Personal information
- Full name: Oleg Alekseyevich Moliboga
- Nickname: Олег Алексеевич Молибога
- Nationality: Russian
- Born: 27 February 1953 Dnipropetrovsk, Ukrainian SSR, Soviet Union
- Died: 9 June 2022 (aged 69)
- Height: 1.93 m (6 ft 4 in)

Volleyball information
- Number: 7

National team
| 1976–1983 | Soviet Union |

Medal record
Men's volleyball
Representing Soviet Union
Olympic Games
| Gold medal – first place | 1980 Moscow | Team |
| Silver medal – second place | 1976 Montreal | Team |
World Championship
| Gold medal – first place | 1978 Italy |  |
| Gold medal – first place | 1982 Argentina |  |
World Cup
| Gold medal – first place | 1977 Japan |  |
| Gold medal – first place | 1981 Japan |  |
European Championship
| Gold medal – first place | 1977 Finland |  |
| Gold medal – first place | 1979 France |  |
| Gold medal – first place | 1981 Bulgaria |  |
| Gold medal – first place | 1983 East Germany |  |
European Junior Championship
| Gold medal – first place | 1973 Netherlands | Under-20 |

= Oleg Moliboga =

Russian volleyball player and coach (1953–2022)

Oleg Alekseyevich Moliboga (Олег Алексеевич Молибога, Олег Олексійович Молибога; 27 February 1953 – 9 June 2022) was a Soviet volleyball player and Russian volleyball coach.
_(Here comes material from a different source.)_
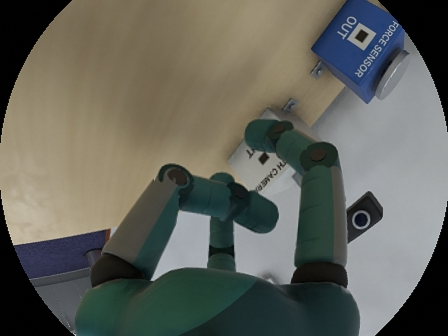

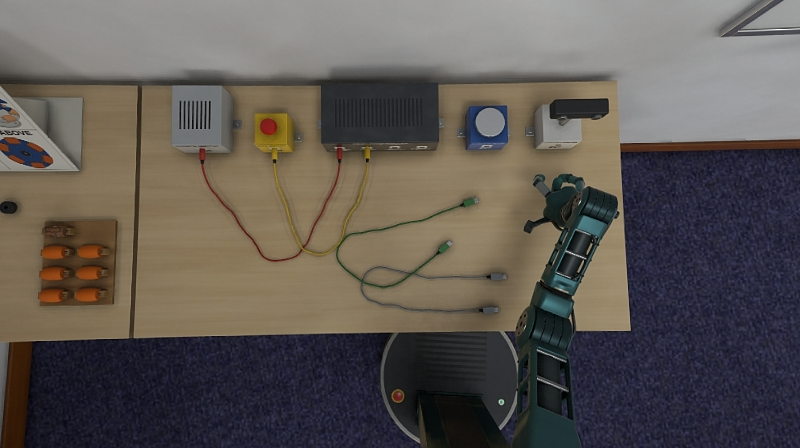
Born in Dnipropetrovsk, he participated in the 1976 Summer Olympics in Montreal and the 1980 Summer Olympics in Moscow.

In 1976, Moliboga was part of the Soviet team that won the silver medal in the Olympic tournament. He played all five matches. Four years later, in 1980, he won the gold medal with the Soviet team in the 1980 Olympic tournament. He played all six matches.

Moliboga was one of the preeminent players of the 1970s and the early 1980s, training at the Armed Forces sports society in Dnipropetrovsk. With the USSR national team, he won also two World Championships in 1978 and 1982.